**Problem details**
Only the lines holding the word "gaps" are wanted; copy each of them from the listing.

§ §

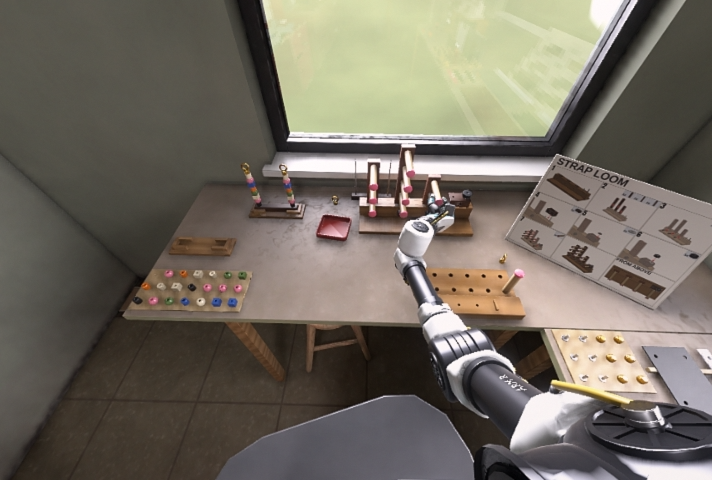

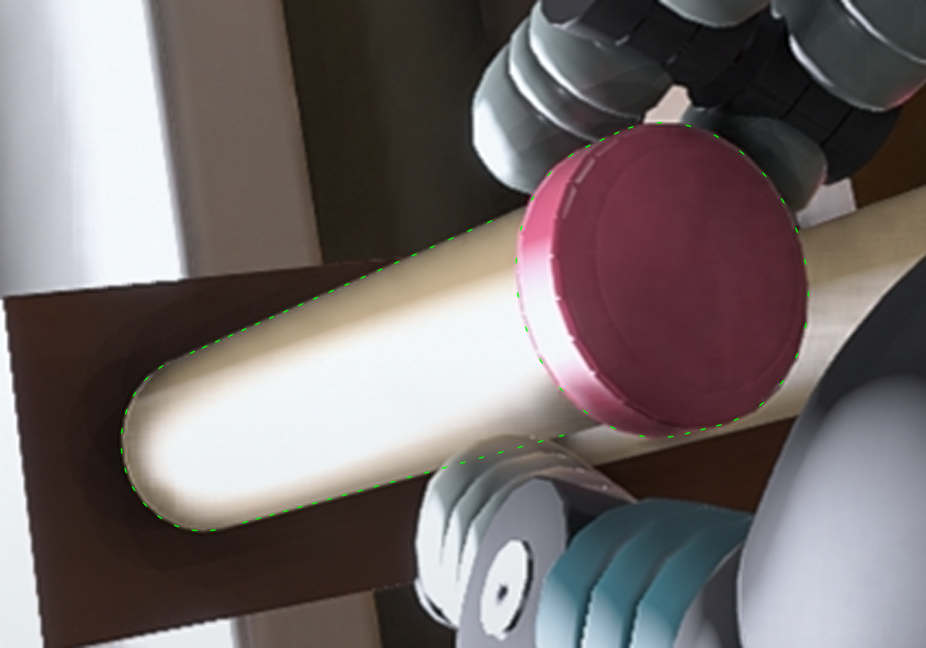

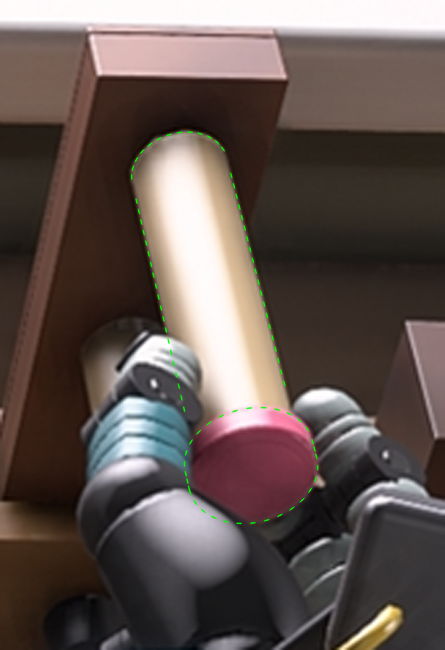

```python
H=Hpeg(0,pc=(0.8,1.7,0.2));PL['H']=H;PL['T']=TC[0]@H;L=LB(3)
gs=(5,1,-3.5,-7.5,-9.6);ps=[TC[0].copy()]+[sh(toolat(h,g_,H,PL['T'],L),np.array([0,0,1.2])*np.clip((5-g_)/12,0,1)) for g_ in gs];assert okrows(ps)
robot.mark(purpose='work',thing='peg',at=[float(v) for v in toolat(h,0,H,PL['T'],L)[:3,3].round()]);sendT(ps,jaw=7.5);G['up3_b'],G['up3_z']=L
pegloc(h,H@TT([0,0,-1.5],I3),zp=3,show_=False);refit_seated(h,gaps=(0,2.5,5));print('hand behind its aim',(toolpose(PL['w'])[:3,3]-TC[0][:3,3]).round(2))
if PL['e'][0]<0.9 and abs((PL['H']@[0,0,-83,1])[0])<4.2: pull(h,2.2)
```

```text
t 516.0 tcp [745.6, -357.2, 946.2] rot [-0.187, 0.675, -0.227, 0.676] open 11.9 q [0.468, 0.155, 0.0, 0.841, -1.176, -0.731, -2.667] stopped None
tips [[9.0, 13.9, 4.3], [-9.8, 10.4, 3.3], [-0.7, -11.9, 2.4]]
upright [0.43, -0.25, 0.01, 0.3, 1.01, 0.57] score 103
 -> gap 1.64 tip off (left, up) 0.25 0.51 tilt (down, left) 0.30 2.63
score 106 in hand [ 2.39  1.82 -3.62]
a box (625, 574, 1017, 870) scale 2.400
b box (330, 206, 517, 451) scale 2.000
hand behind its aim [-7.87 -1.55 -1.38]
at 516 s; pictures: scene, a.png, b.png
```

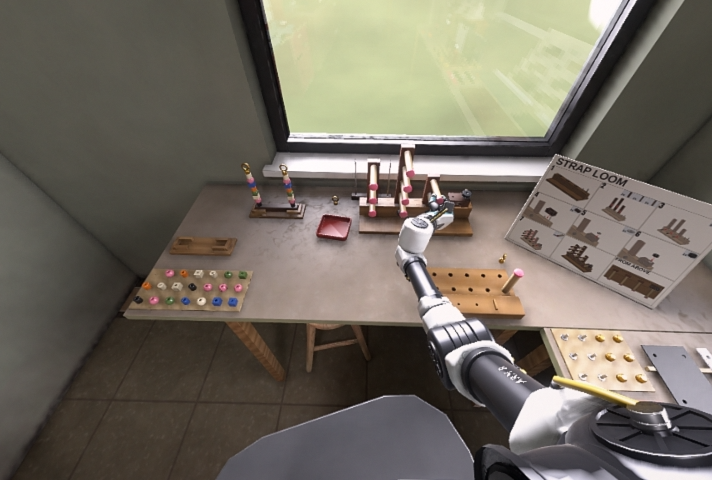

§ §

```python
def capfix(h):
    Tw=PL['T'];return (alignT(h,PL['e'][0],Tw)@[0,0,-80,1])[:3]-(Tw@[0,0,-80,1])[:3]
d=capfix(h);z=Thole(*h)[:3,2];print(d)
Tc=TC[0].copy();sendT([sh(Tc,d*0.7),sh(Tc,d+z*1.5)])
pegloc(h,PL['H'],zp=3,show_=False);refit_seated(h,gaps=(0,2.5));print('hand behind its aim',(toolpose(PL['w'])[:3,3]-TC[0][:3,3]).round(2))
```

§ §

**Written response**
pegloc(h,H@TT([0,0,-1.5],I3),zp=3,show_=False);refit_seated(h,gaps=(0,2.5,5));print('hand behind its aim',(toolpose(PL['w'])[:3,3]-TC[0][:3,3]).round(2))
pegloc(h,PL['H'],zp=3,show_=False);refit_seated(h,gaps=(0,2.5));print('hand behind its aim',(toolpose(PL['w'])[:3,3]-TC[0][:3,3]).round(2))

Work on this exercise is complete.